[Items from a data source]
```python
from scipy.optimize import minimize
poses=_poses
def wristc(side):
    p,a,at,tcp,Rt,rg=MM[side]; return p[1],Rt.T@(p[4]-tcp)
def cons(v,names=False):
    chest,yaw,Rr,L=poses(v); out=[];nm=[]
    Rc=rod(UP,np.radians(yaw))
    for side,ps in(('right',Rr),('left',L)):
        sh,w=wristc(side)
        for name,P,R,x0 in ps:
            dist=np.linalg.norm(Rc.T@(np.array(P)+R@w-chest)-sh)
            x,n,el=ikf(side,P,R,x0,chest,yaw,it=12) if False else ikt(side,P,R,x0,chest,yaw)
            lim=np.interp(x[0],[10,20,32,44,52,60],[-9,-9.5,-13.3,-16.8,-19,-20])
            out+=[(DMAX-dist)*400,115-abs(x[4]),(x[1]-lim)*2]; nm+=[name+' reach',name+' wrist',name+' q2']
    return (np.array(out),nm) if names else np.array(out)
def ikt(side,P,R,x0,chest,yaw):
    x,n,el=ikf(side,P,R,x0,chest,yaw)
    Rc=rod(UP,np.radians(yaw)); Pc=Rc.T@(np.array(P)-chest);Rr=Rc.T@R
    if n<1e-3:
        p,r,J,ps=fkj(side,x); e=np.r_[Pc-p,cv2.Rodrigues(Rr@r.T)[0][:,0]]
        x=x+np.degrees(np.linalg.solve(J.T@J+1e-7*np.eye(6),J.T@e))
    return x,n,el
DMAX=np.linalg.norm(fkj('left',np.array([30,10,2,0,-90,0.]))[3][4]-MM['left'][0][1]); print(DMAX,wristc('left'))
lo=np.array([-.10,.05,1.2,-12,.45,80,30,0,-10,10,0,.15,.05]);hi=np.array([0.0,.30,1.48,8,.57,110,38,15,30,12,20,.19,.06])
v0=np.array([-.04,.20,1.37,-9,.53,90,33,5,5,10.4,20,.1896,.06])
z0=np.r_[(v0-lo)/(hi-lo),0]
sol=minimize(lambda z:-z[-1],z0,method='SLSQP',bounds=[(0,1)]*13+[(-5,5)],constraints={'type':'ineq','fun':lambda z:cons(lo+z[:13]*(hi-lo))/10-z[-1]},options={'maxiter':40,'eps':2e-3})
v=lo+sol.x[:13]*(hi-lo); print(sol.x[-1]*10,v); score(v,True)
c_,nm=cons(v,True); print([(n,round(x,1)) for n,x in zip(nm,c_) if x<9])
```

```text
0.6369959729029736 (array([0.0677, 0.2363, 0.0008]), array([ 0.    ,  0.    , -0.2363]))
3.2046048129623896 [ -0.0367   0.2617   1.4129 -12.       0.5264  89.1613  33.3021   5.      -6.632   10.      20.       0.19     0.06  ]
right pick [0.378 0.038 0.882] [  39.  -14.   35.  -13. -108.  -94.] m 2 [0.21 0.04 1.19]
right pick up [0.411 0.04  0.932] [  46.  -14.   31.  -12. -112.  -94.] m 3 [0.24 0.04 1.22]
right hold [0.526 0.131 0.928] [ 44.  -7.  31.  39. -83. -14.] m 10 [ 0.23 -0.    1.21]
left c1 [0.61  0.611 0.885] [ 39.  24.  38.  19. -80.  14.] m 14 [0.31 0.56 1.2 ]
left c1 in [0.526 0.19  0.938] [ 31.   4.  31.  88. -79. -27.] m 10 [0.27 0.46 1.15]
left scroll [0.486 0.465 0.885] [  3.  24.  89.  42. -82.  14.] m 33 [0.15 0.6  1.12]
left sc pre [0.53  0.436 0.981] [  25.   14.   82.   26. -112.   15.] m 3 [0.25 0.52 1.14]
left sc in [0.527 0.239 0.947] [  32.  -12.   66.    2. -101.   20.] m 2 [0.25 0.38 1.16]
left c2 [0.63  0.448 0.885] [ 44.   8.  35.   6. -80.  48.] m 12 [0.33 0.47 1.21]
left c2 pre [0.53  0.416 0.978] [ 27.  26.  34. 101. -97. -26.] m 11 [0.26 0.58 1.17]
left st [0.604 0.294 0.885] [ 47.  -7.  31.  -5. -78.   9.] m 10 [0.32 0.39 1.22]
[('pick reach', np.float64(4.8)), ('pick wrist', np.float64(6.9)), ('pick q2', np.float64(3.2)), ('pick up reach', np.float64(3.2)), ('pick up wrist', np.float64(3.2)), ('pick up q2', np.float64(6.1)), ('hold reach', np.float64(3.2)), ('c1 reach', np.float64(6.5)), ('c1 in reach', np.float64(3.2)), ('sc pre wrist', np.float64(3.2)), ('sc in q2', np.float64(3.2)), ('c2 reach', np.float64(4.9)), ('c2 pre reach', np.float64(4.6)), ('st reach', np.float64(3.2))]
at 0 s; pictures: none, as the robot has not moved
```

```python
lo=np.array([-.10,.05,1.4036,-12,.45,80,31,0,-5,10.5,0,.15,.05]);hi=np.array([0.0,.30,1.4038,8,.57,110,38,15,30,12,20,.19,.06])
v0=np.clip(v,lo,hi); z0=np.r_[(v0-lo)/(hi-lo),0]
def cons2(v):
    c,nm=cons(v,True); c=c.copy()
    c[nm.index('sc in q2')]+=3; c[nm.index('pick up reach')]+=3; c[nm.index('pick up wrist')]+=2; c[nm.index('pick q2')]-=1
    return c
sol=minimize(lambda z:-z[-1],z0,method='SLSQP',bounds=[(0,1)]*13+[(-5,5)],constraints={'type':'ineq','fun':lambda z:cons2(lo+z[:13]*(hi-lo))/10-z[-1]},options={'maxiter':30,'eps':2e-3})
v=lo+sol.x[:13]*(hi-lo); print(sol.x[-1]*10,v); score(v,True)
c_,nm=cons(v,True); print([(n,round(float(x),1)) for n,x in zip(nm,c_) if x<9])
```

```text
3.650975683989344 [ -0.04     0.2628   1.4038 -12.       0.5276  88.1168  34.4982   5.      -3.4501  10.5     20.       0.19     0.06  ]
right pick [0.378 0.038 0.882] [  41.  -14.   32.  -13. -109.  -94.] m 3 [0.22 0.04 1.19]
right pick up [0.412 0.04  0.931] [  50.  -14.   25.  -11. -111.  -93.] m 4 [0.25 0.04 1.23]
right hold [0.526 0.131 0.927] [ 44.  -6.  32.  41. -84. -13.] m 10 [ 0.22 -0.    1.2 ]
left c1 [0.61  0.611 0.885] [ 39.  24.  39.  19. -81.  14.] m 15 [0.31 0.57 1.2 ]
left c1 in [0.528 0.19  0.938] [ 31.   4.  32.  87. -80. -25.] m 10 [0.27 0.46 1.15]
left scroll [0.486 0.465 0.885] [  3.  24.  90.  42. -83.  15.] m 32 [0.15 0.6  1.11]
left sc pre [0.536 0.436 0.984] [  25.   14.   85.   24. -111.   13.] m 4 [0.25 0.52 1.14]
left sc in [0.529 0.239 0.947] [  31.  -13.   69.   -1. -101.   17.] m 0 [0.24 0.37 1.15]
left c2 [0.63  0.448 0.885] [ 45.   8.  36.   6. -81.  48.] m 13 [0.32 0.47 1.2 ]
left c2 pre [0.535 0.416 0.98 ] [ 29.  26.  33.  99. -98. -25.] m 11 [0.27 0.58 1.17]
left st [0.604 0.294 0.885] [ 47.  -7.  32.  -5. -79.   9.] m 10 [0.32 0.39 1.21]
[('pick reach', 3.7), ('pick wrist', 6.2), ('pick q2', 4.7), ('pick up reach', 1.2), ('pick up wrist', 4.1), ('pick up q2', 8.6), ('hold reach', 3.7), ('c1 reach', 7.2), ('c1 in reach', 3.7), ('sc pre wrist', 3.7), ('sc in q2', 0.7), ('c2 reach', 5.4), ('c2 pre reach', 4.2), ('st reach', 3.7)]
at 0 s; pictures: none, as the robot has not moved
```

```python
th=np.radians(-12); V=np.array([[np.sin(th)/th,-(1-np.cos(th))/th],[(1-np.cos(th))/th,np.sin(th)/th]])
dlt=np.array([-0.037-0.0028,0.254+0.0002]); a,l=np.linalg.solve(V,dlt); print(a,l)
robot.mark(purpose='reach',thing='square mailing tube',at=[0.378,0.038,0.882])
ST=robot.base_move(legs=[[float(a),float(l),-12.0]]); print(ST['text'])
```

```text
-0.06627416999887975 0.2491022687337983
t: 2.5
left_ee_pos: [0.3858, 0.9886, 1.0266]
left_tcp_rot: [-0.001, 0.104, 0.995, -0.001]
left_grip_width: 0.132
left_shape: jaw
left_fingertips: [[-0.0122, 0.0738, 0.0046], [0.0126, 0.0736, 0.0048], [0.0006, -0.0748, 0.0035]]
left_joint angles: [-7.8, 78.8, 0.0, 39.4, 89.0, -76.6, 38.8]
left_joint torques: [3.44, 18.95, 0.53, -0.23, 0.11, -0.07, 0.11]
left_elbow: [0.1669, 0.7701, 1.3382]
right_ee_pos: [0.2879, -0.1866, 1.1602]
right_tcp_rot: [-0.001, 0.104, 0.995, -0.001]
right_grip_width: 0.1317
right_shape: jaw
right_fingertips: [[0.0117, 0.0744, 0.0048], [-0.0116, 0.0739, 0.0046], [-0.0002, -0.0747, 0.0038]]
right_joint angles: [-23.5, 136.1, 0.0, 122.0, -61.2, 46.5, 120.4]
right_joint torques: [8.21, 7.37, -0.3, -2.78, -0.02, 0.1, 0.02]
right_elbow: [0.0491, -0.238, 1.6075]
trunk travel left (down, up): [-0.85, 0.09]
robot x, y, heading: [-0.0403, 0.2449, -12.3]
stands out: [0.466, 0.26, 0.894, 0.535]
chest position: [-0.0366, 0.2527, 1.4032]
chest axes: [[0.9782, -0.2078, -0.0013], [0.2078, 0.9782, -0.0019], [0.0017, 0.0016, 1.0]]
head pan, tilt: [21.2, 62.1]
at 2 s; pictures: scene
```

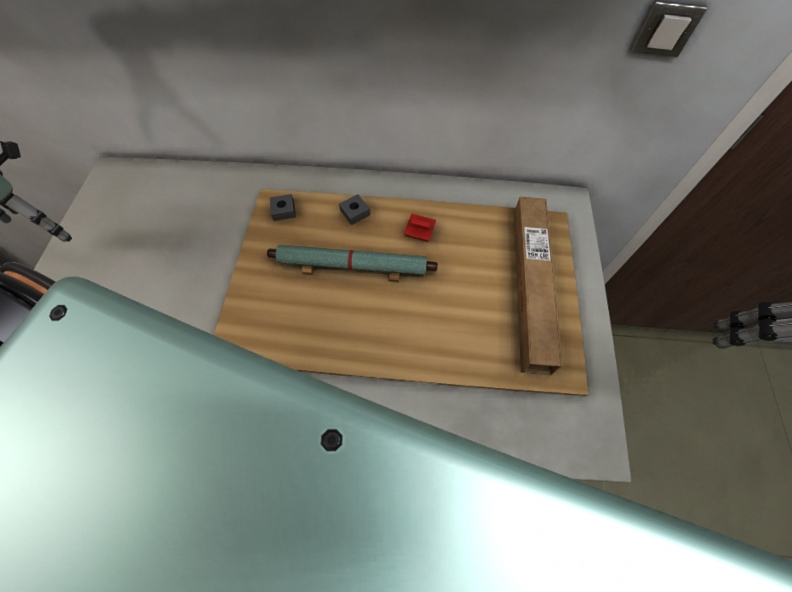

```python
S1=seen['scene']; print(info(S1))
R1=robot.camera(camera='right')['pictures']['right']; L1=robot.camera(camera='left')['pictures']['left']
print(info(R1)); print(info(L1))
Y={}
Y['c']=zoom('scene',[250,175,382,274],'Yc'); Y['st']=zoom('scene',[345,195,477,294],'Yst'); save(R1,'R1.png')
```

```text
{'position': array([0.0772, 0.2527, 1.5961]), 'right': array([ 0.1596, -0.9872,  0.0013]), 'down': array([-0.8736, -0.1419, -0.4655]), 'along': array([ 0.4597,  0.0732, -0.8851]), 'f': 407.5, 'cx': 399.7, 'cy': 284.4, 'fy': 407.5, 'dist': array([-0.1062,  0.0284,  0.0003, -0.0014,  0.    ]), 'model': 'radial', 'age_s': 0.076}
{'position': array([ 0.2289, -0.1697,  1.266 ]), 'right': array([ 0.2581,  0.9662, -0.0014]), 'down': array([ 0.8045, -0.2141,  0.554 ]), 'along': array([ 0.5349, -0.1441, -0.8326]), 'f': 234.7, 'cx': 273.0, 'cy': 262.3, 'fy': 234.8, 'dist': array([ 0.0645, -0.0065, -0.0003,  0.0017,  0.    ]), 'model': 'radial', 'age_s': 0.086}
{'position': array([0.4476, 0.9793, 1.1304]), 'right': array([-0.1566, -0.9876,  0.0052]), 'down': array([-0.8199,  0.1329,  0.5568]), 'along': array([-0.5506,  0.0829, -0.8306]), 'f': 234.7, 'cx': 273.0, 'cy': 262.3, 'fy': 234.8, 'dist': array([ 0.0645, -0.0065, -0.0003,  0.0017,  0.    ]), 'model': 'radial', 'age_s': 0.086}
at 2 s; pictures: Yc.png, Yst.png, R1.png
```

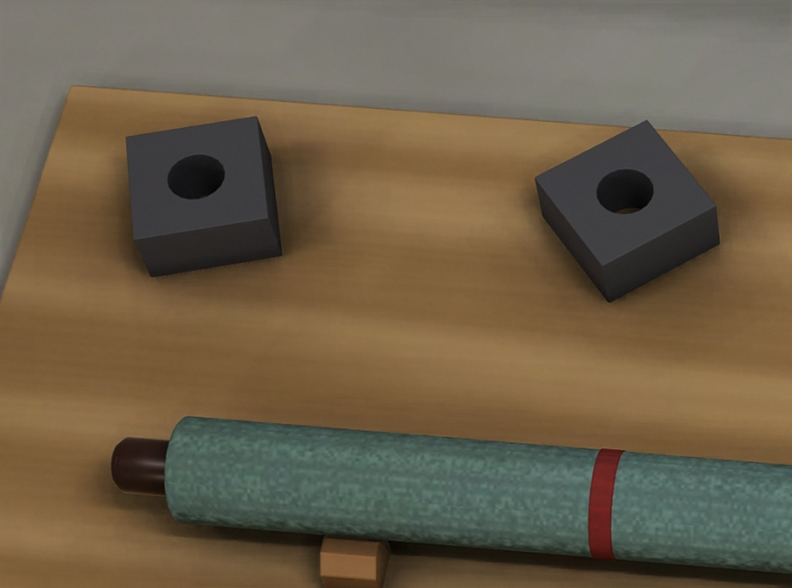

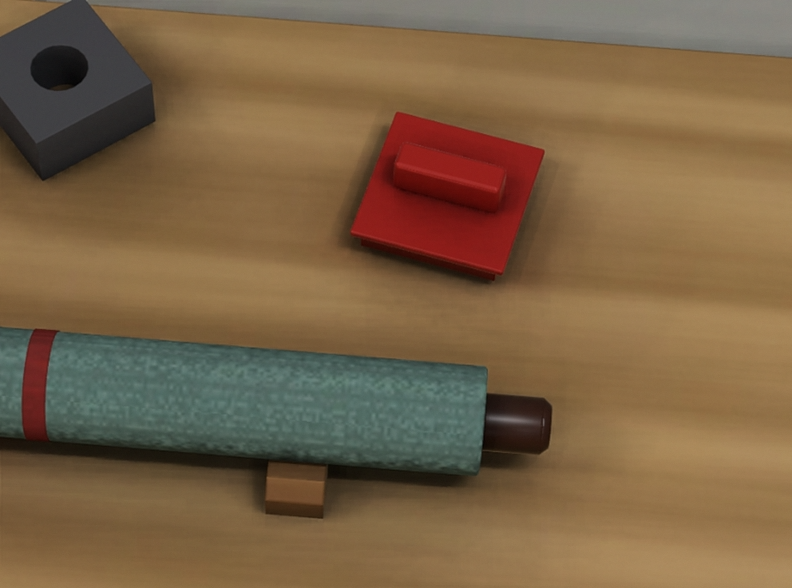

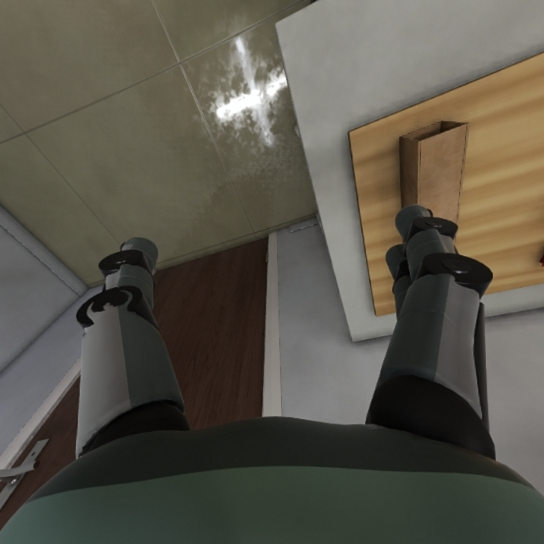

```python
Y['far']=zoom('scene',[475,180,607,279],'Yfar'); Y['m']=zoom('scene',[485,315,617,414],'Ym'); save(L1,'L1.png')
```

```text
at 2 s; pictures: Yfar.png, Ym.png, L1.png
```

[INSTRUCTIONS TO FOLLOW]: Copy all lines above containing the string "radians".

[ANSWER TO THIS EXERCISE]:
    Rc=rod(UP,np.radians(yaw))
    Rc=rod(UP,np.radians(yaw)); Pc=Rc.T@(np.array(P)-chest);Rr=Rc.T@R
th=np.radians(-12); V=np.array([[np.sin(th)/th,-(1-np.cos(th))/th],[(1-np.cos(th))/th,np.sin(th)/th]])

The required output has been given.